3. The virulent face to face between Ernest and the wealthy Philomath-club members is the climax of the first part of the novel. Socialist power challenges capitalist power and elicits the threatening response: "Our reply shall he couched in terms of lead. We are in power. Nobody will deny it. By virtue of that power we shall remain in power... We will grind you revolutionists down under our heel, and we shall walk upon your faces" (§5). Inescapably, violence is used to buttress those in power, and violence will be needed to overcome the obstacle. From chapter 10, "The Vortex," the narrative acquires a violent pace; it is swept into the whirlpool of the action. Terms like "Bloody strike," "smashed down," "riot clubs," "blood and revenge," "executed," "herded into bull-pens," "convulsed with industrial dissensions," "tales of violence and blood," "Riot, arson, and wanton destruction," "laborers were shot down like dogs," "Labor was bloody and sullen, but crushed," "maelstrom," "rack and ruin," carry the consciousness to arms.

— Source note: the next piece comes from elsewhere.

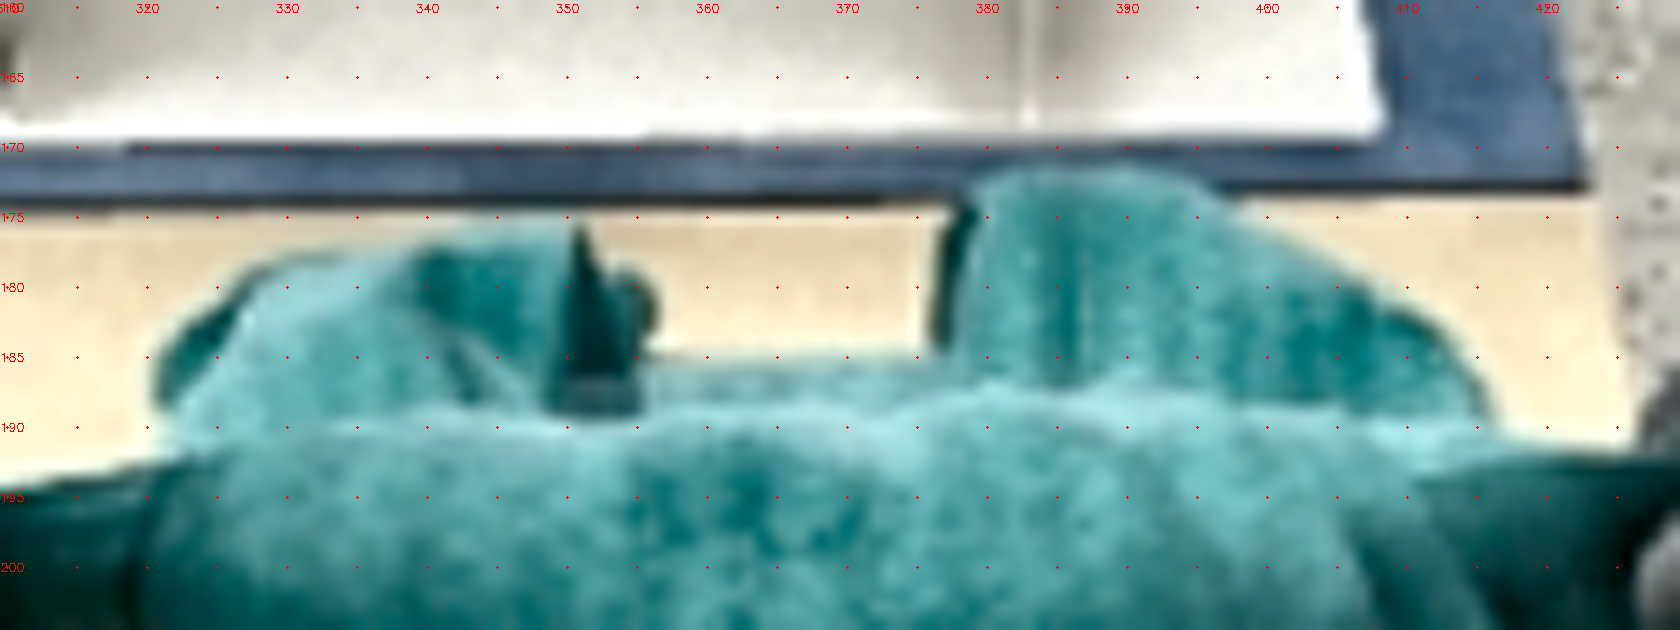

The mood unfolds in a succession of revolutionary terminology and situations: boycotts, sabotage, frame-ups, spying, guerrilla warfare, agent-provocateurs.

To grasp the full significance of this vocabulary one must visualize the colliding socio-economic interests of the time: the depression of 1873, the great railroad strike in Pittsburgh and the July riots of 1877, the great panic of 1893, the repeated instances of mass demonstrations of the unemployed in a time of internecine capitalism characterized by wild speculation which indeed ruled the world, and especially countries that were recently opened up—Australia, South Africa, Canada, South America, etc., wolfish economic ambitions, the establishment of trusts and combinations, the concentration of monopoly and large-scale production in a few hands—Vanderbilt, Moore, Pennsylvania, Morgan-Hill, Rockefeller, Harriman, Kuhn-Loeb, and the "big three" in the insurance field, Mutual, New York Life and Equitable. Power, struggle, revolution could become, either separately or interchangeably, the current catchwords in such a social climate.

The "Oligarchy" described in the novel as an "Iron Heel...descending upon and crushing mankind" (§Forward), is a development from that class of London’s time which was supporting the status quo by misusing the catchwords of "struggle for existence" and "survival of the fittest" to uphold the idea that "the best competitors in a competitive situation would win, and that this process would lead to continuing improvement."3 Herbert Spencer’s Social-Darwinist theories, far more popular in the United States than in his own England, were welcomed by the ruling classes as helpful in persuading the working classes to accept the hardships of their life, and in preventing them from going in for reforms. On this matter one of the footnotes remarks:

The oligarchs believed in their ethics, in spite of the fact that biology and evolution gave them the lie; and, because of their faith, for three centuries they were able to hold back the mighty tide of human progress—a spectacle, profound, tremendous, puzzling to the metaphysical moralist, and one that to the materialist is the cause of many doubts and reconsiderations. [§21]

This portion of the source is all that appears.